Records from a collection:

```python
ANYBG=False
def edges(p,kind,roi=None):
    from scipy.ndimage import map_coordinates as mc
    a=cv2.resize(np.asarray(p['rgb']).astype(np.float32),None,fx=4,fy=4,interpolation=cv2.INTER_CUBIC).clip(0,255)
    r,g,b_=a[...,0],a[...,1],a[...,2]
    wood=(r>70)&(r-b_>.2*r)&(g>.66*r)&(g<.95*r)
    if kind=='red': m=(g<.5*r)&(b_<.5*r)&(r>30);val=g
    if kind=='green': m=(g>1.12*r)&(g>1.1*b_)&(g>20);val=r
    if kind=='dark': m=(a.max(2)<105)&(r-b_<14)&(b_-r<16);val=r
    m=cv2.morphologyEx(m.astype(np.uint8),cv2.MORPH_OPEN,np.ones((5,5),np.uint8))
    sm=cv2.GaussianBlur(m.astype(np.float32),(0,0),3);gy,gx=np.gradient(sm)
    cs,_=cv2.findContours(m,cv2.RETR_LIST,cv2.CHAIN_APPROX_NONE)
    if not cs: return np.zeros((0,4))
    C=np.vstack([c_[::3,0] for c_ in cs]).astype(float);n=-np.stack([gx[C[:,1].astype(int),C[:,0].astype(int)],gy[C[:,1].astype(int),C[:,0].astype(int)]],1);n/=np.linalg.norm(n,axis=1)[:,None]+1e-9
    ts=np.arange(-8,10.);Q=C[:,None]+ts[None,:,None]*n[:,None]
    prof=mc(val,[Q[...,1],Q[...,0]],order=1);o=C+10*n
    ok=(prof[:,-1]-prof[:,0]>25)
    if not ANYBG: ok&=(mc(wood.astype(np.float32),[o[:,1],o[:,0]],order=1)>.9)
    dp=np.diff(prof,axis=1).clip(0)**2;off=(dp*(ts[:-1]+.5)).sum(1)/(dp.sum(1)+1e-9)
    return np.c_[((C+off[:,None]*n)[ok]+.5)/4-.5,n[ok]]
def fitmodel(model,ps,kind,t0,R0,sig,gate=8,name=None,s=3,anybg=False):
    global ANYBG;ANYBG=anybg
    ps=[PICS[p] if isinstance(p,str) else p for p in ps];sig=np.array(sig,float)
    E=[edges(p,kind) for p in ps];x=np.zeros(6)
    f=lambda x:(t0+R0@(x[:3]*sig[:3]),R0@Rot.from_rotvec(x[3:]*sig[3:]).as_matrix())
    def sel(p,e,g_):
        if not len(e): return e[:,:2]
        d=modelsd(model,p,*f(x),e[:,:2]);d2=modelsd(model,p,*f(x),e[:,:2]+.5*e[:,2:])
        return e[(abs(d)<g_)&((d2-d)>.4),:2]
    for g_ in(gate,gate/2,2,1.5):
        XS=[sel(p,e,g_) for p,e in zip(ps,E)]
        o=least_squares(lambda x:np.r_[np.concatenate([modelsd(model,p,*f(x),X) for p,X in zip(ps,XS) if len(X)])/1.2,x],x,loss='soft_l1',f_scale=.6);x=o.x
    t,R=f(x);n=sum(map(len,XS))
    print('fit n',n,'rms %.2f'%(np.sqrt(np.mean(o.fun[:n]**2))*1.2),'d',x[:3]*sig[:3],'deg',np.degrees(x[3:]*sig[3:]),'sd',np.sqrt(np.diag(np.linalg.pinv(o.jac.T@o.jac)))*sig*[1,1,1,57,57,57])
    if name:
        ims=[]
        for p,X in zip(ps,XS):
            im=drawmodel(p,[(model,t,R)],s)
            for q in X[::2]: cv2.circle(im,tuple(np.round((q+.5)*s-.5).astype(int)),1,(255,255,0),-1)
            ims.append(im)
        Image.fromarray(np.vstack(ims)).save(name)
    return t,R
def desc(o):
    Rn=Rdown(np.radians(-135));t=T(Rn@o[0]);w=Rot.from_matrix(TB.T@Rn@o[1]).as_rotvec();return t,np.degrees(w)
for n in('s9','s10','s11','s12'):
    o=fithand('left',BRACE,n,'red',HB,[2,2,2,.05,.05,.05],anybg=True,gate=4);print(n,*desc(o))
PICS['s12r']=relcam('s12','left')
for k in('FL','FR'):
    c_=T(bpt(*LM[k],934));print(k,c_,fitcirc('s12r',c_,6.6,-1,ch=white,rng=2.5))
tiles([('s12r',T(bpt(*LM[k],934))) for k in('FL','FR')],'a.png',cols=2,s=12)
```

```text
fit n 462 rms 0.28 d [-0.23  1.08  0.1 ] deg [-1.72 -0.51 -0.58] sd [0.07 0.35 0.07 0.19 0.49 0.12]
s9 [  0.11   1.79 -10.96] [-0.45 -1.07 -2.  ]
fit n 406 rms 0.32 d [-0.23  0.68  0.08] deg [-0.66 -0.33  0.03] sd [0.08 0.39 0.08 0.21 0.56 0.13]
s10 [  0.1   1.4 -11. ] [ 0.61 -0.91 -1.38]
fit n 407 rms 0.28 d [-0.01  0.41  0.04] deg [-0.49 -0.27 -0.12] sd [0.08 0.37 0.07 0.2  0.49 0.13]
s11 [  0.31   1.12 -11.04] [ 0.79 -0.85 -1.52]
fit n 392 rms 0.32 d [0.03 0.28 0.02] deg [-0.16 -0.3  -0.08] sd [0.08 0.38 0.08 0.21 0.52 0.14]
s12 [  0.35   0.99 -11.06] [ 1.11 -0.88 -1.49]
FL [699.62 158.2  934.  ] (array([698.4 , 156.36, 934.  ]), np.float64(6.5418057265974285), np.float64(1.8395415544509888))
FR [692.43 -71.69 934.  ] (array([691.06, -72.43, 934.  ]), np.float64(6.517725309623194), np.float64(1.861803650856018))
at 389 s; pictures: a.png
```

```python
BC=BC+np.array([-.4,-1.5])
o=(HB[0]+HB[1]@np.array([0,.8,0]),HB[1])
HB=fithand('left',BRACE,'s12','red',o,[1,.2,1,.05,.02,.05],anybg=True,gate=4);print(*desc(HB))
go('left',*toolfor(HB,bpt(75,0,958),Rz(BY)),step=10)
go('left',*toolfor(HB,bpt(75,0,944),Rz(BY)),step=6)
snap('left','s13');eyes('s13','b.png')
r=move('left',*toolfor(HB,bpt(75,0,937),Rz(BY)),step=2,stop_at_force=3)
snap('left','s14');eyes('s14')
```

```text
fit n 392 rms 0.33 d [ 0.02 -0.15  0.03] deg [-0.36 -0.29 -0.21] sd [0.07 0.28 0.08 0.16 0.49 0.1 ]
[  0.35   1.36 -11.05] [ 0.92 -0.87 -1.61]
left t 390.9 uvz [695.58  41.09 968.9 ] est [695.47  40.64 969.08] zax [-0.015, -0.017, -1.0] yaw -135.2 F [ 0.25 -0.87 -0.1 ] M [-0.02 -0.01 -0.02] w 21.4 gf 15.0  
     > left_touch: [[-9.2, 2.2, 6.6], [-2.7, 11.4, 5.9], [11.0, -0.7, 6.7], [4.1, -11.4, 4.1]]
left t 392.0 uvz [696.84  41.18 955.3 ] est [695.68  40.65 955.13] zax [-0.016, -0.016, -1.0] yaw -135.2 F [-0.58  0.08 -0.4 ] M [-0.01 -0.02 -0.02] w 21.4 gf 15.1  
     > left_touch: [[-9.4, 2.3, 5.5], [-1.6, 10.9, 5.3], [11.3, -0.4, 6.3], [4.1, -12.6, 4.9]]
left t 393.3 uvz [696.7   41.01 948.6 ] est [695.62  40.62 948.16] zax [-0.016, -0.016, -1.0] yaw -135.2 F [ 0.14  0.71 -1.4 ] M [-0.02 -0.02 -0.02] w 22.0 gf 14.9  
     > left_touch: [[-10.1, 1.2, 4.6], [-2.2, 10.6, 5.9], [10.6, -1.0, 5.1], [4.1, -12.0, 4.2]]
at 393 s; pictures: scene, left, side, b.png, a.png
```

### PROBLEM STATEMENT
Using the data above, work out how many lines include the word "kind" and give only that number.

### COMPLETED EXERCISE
6